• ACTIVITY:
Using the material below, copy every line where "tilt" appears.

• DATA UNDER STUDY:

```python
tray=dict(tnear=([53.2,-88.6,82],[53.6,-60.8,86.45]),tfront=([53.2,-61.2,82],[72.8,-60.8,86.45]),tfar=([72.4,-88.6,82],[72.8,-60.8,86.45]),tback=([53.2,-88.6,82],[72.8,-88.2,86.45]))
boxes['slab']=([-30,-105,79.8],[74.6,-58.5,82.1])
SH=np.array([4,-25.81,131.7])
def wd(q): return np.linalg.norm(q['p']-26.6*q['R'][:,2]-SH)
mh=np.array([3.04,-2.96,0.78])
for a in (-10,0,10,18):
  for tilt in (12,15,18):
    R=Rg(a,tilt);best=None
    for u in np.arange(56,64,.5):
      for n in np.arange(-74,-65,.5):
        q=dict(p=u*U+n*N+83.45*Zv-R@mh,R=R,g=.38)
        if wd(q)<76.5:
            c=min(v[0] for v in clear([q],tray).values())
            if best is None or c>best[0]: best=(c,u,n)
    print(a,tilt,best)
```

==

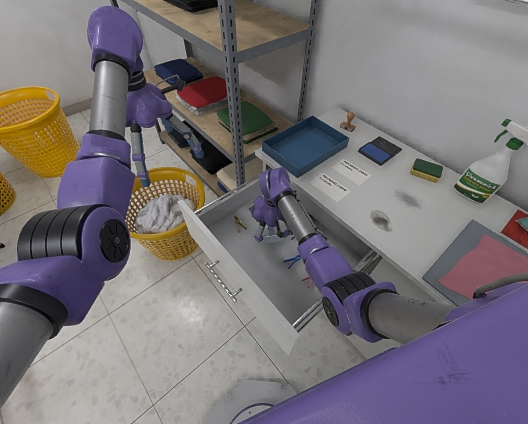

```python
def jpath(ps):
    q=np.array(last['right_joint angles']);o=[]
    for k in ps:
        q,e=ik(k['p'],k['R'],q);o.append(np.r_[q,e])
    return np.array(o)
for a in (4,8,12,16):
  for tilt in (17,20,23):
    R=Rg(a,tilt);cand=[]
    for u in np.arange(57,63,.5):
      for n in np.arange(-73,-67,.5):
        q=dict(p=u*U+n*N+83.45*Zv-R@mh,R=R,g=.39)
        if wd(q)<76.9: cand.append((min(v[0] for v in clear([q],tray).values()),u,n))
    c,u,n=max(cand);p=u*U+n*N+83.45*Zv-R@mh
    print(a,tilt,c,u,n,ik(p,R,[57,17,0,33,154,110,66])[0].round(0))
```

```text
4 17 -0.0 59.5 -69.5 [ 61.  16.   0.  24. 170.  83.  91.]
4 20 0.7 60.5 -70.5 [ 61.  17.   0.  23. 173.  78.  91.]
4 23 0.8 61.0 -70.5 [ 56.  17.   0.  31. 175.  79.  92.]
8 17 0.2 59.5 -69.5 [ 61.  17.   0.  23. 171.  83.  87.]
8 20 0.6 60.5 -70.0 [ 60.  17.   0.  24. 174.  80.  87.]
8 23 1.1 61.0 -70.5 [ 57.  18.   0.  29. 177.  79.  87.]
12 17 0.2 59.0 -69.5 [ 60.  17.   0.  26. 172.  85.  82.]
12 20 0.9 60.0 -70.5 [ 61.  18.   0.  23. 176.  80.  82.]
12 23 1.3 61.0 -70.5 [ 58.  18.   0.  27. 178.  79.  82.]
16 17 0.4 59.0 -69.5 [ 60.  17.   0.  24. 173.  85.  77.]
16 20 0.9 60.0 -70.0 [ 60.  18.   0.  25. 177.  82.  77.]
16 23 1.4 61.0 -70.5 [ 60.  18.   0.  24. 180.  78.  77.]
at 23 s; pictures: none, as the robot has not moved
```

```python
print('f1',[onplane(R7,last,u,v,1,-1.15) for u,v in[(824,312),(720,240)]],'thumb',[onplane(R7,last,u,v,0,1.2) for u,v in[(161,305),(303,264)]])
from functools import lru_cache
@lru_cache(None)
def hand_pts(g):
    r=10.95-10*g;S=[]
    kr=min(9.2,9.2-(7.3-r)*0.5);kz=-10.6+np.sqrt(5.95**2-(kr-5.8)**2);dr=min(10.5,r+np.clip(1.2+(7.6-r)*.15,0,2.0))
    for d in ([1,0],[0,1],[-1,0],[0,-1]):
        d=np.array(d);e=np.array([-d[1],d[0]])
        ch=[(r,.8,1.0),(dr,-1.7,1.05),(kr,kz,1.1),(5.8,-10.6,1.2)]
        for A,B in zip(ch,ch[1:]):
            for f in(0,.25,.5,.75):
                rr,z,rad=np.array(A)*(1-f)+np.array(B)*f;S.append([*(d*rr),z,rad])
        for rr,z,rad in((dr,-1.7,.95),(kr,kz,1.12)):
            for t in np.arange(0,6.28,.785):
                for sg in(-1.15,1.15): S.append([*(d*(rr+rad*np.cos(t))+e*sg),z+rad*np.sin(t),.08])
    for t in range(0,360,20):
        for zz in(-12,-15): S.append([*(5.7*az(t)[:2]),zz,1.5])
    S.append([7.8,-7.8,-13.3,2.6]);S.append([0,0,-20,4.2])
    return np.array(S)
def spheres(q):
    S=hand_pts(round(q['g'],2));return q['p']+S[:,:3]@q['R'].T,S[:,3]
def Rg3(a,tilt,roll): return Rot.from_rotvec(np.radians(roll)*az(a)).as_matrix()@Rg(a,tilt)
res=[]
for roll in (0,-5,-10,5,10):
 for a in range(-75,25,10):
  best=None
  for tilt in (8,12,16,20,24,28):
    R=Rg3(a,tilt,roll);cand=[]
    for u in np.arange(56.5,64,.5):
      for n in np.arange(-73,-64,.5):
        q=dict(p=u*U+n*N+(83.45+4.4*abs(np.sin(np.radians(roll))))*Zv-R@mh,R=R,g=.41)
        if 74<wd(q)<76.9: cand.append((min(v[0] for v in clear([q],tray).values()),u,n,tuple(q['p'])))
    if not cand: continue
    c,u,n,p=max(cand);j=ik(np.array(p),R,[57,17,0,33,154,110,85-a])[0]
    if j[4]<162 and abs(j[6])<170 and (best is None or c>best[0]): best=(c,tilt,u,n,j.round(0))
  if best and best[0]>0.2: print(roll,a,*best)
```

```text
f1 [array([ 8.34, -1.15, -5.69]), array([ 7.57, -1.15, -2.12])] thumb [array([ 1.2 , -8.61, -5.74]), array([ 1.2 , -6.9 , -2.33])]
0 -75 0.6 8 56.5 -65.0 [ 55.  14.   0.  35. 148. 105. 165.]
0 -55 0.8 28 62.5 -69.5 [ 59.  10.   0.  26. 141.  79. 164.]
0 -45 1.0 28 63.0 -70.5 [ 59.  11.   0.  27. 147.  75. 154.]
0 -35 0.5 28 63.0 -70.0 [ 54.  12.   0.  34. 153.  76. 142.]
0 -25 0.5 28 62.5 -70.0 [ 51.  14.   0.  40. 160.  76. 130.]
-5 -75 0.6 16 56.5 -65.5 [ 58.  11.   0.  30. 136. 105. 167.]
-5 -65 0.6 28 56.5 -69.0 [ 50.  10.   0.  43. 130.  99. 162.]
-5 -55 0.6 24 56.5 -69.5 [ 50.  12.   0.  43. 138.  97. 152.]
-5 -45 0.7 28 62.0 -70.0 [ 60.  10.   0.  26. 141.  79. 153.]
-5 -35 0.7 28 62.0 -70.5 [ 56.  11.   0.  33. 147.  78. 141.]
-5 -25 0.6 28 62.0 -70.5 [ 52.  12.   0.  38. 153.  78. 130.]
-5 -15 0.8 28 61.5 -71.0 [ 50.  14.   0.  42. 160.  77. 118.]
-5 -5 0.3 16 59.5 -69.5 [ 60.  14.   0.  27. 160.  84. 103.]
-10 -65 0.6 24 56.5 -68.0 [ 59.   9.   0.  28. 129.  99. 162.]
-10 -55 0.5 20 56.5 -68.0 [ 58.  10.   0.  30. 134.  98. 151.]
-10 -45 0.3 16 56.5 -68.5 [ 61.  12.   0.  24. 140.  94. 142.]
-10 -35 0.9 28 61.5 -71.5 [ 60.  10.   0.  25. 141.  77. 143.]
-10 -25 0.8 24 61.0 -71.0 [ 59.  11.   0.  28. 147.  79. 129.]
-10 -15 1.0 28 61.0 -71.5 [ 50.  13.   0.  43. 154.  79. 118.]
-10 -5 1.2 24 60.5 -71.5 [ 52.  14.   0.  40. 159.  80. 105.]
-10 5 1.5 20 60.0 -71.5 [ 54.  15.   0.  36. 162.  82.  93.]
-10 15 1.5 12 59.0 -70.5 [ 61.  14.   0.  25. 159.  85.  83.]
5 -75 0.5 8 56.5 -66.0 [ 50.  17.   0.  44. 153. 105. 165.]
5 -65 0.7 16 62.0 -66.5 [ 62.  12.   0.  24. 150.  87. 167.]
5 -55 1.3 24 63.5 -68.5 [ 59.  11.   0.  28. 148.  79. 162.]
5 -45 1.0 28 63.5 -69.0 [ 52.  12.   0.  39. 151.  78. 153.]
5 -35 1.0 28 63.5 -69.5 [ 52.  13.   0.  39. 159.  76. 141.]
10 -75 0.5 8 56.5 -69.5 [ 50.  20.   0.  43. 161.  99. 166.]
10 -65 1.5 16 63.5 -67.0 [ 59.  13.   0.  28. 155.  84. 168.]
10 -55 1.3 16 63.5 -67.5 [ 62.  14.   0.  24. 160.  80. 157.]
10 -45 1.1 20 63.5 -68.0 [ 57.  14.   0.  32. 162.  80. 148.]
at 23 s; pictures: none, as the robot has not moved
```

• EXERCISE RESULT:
  for tilt in (12,15,18):
    R=Rg(a,tilt);best=None
    print(a,tilt,best)
  for tilt in (17,20,23):
    R=Rg(a,tilt);cand=[]
    print(a,tilt,c,u,n,ik(p,R,[57,17,0,33,154,110,66])[0].round(0))
def Rg3(a,tilt,roll): return Rot.from_rotvec(np.radians(roll)*az(a)).as_matrix()@Rg(a,tilt)
  for tilt in (8,12,16,20,24,28):
    R=Rg3(a,tilt,roll);cand=[]
    if j[4]<162 and abs(j[6])<170 and (best is None or c>best[0]): best=(c,tilt,u,n,j.round(0))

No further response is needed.